Proppant exit from casing is uneven.
All the tests revealed uneven proppant exit distributions. The table shows the ratio of largest proppant exiting a cluster: smallest proppant exiting a cluster (i.e. maximum proppant: minimum proppant), as well as second largest proppant: second lowest proppant. These ratios are a proxy for unevenness — a larger ratio means more uneven distribution, and vice versa.
The results show that 40-70 mesh proppant (larger ratios) is less evenly distributed than 100-mesh proppant (lower ratios) – in both cluster scenarios.
The interpretation given by the reports is that more of the 40-70 proppant, being larger and heavier sand grains, tends to be carried by their momentum past the earlier perf clusters before exiting in the later perf clusters, compared with the 100-mesh proppant.
This is not so ideal because the goal is to get the proppant evenly distributed across all the perforation clusters in one stage of fracking. But now to the big question of how much difference this makes?
The challenge is to optimize procedures so that proppant exit distributions are more uniform. From the reports, test results have been incorporated into a computational fluid dynamics model (SPE 209178). This approach has been built into a fracturing advisory program, called StageCoach.
Meanwhile, the reports state that “non-uniform flow of proppant in the casing can be as important as formation variability and stress shadowing.” Let’s look deeper into this.
Other sources of shale production variability.
The real question is how important is an uneven distribution of proppant to production of shale oil and gas?
The large variability of shale oil and gas wells has been documented. For example, horizontal wells in the Barnett shale of typical length 4000-5000 feet show the bottom 10% of wells make less than 600 Mcfd while the top 10% of wells make more than 3,900 Mcfd.
Several other factors are known to contribute to the wide variability of shale oil or gas flowrates.
If horizontal well length and well orientation are normalized to remove their variability, then frac stages, proppant size, and proppant amounts may be considered first-order effects. These first-order effects have been prioritized and optimized in more mature shale plays.
Then there are geological properties such as natural fractures in the shale, in-situ stress, and fracturability of the shale rock. These are considered second-order effects because they are much harder to quantify. Efforts to minimize these sources of variability include logging of the horizontal well, installing optic cable or sonic instruments or microseismic geophones to measure fracture spreading and interaction with local geology along a horizontal well.
Against these sources of variability, the casing exit distribution and uniformity of proppant appears of comparable importance to other second-order effects such as geology and stress changes along a horizontal well. There is no way that casing exit uniformity can account for production variability between 600 Mcfd and 3,900 Mcfd as observed in the Barnett Shale.

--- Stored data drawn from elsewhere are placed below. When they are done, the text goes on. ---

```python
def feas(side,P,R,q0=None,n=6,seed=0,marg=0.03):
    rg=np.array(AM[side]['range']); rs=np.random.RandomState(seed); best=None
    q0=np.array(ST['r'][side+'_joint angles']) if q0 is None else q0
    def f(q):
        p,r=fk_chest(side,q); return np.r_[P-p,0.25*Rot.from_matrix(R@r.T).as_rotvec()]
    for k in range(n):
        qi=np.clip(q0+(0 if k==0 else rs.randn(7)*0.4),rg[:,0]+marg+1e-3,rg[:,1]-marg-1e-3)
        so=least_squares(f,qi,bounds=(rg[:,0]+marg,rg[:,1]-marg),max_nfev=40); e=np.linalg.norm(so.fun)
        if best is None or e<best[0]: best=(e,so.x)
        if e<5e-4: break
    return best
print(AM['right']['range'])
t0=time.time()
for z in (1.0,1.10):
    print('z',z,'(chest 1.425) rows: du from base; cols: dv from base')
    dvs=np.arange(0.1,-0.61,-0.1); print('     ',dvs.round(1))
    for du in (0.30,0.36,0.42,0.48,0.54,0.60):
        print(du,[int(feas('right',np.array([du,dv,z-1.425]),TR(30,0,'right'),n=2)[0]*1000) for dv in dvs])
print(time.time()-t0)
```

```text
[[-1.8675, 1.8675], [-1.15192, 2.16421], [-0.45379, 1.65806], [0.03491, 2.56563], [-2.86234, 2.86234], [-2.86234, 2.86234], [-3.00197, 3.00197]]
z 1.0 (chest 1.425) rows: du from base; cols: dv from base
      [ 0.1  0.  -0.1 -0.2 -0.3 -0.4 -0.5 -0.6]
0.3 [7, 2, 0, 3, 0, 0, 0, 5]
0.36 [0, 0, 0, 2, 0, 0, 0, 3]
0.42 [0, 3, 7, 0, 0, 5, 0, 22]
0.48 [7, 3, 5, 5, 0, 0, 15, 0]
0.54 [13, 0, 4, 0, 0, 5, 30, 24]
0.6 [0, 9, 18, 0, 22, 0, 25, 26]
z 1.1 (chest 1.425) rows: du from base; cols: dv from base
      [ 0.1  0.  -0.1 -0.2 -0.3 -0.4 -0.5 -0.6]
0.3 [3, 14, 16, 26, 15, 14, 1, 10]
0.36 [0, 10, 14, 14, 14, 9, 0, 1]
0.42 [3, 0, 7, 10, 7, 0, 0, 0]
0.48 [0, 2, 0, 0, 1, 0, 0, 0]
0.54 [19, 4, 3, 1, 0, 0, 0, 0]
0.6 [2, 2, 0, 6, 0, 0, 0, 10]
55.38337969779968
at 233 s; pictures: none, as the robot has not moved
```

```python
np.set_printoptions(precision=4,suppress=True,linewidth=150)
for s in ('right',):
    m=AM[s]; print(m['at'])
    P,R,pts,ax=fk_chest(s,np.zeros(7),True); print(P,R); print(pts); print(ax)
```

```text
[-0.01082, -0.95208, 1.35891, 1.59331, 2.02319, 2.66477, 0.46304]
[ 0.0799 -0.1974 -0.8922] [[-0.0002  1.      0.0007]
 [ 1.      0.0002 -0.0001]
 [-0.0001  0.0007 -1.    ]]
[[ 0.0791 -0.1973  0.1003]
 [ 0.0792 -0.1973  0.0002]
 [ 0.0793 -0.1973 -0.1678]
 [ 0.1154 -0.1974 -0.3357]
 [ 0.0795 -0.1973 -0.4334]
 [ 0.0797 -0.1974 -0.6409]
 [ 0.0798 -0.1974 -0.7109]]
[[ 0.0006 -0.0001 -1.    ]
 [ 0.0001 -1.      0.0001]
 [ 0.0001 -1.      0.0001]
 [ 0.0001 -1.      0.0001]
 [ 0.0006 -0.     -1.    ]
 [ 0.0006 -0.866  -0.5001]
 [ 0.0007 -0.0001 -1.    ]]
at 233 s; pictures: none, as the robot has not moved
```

To say this another way, the critical thing is to get proppant exiting from most of the perf clusters, and into the created fractures. This has been achieved by pumping very small proppant, 100-mesh or 40-70 mesh (and often both) and optimizing the proppant concentration and amounts for a particular shale play.
This is 90% of the goal which has been achieved with remarkable success in the shale revolution of the last 20 years. So its hard to see from the new surface tests that minor variability in proppant exits from one to another perforation cluster could have a first-order effect on oil or gas production.
But maybe results from other tests, different tests, in this project will reveal more significant effects on shale production.